Dr. Alessandra PICCHIOTTI
Hamburg Advanced Research Centre for Bioorganic Chemistry (HARBOR) Hamburg University (Germany)
Biomolecular Sciences and Biotechnology Institute GBB, Biochemistry department, University of Groningen (the Netherlands)
Abstract
Reactive oxygen species (ROS) play a central role in cellular oxidative stress, driving DNA damage that compromises genomic stability, tightly linked to carcinogenesis. Paradoxically, the same oxidative pathways are exploited in cancer therapy. Yet, despite its biological and clinical relevance, the molecular mechanism of ROS–DNA interaction remains only partially understood, largely because the key events occur on ultrafast femtosecond timescales beyond the reach of conventional biophysical techniques, such as HPLC, Comet Assay, Immunofluorescence Imaging or PCR. These limitations prevent the study of the earliest structural changes from ROS-DNA interaction, while they happen.
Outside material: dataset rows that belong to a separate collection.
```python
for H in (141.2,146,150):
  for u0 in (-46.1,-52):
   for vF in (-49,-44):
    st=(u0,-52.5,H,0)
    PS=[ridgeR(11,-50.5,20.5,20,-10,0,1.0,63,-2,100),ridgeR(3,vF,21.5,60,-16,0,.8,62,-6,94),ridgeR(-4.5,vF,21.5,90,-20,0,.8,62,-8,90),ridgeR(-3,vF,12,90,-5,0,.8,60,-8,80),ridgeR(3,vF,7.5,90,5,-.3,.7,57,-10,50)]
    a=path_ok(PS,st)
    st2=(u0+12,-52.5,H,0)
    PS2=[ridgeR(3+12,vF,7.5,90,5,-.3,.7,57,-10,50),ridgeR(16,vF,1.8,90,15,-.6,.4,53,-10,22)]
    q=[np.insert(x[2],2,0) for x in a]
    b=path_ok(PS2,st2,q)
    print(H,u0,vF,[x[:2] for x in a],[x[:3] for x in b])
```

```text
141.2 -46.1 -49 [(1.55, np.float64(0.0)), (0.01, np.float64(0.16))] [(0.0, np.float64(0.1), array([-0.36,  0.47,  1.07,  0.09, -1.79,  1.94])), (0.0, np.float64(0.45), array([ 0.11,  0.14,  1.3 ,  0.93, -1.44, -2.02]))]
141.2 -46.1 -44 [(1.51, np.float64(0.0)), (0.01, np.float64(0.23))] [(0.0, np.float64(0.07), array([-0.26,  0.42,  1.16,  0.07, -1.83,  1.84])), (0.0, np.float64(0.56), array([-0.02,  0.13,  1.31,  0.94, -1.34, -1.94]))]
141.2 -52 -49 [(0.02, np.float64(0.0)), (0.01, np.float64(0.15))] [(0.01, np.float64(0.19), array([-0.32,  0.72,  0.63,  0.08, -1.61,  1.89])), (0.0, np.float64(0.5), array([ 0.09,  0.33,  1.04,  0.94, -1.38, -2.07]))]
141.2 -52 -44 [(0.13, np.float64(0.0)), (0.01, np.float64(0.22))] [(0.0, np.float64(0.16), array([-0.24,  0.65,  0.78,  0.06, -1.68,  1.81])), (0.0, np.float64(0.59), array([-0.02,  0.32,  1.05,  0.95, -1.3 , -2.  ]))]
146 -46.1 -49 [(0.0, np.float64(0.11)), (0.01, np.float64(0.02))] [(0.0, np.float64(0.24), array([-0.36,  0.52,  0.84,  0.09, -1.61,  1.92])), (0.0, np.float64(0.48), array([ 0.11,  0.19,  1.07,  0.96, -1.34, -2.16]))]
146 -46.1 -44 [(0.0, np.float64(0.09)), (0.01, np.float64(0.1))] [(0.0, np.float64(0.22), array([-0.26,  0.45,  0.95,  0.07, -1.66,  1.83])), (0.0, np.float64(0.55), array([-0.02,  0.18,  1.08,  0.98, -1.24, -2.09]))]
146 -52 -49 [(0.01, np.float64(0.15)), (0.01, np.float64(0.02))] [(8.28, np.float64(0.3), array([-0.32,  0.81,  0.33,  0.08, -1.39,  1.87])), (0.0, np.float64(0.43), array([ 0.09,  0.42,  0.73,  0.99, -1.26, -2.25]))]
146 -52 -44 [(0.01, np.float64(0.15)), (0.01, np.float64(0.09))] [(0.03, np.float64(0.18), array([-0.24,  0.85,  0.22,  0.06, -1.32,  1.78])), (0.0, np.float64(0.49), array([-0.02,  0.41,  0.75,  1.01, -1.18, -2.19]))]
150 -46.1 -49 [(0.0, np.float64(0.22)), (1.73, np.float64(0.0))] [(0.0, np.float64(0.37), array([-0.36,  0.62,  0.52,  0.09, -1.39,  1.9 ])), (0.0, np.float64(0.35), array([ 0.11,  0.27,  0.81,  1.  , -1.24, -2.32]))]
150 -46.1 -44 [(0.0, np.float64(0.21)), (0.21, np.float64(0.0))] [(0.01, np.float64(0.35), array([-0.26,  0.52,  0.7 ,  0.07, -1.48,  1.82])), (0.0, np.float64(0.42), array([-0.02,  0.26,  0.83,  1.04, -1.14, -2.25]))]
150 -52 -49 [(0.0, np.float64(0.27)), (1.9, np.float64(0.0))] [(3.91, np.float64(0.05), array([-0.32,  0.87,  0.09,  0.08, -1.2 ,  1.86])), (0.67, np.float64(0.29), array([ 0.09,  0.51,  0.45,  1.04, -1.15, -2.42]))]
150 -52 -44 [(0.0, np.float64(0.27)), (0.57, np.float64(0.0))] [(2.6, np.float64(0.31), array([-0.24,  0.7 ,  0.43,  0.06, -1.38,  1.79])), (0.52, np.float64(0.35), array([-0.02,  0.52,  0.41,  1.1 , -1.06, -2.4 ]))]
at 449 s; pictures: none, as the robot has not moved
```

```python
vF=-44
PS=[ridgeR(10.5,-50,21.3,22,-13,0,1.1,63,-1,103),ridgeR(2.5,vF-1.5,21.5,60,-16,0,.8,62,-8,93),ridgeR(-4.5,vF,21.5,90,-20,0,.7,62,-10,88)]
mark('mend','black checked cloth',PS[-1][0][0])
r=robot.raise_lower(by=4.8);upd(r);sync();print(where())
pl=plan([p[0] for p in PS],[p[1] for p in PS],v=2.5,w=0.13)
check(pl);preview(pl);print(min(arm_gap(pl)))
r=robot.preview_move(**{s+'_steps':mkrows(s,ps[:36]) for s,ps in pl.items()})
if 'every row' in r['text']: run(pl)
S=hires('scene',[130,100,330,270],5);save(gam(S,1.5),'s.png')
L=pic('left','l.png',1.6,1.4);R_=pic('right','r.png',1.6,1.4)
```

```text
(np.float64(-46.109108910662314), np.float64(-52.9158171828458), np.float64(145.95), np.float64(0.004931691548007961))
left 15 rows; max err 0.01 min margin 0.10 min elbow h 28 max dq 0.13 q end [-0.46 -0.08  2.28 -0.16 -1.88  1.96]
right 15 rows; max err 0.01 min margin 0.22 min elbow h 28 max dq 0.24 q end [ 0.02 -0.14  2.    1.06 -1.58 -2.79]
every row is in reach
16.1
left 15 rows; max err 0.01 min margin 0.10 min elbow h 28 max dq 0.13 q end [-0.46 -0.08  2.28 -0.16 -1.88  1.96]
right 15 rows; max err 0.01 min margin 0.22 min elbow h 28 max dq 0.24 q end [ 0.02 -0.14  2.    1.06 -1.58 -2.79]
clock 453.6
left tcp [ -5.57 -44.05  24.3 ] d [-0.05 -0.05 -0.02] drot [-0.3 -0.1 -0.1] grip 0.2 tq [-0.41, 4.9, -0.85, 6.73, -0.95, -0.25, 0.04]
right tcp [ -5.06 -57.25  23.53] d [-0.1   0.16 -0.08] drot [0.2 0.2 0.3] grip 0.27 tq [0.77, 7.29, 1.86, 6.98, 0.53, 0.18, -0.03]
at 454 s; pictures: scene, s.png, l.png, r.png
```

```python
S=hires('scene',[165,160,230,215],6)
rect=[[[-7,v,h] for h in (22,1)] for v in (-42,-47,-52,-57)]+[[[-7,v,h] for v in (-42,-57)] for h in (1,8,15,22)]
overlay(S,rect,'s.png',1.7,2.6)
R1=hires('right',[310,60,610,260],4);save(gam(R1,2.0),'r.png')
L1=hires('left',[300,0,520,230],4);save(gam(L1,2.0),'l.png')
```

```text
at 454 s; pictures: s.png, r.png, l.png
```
In this talk, I will present an integrated experimental platform combining femtosecond time-resolved spectroscopy with quasi–single-particle DNA spectroscopy to resolve, in real time, the dynamics of oxidative damage initiation. We focus on how ROS-induced lesions disrupt π-stacking interactions, destabilize base pairing, and produce transient conformational DNA structures.
Together, these methodologies open a new window into the ultrafast physics of DNA oxidation, providing mechanistic insight directly relevant to understanding cancer initiation and optimizing ROS-based therapeutic strategies.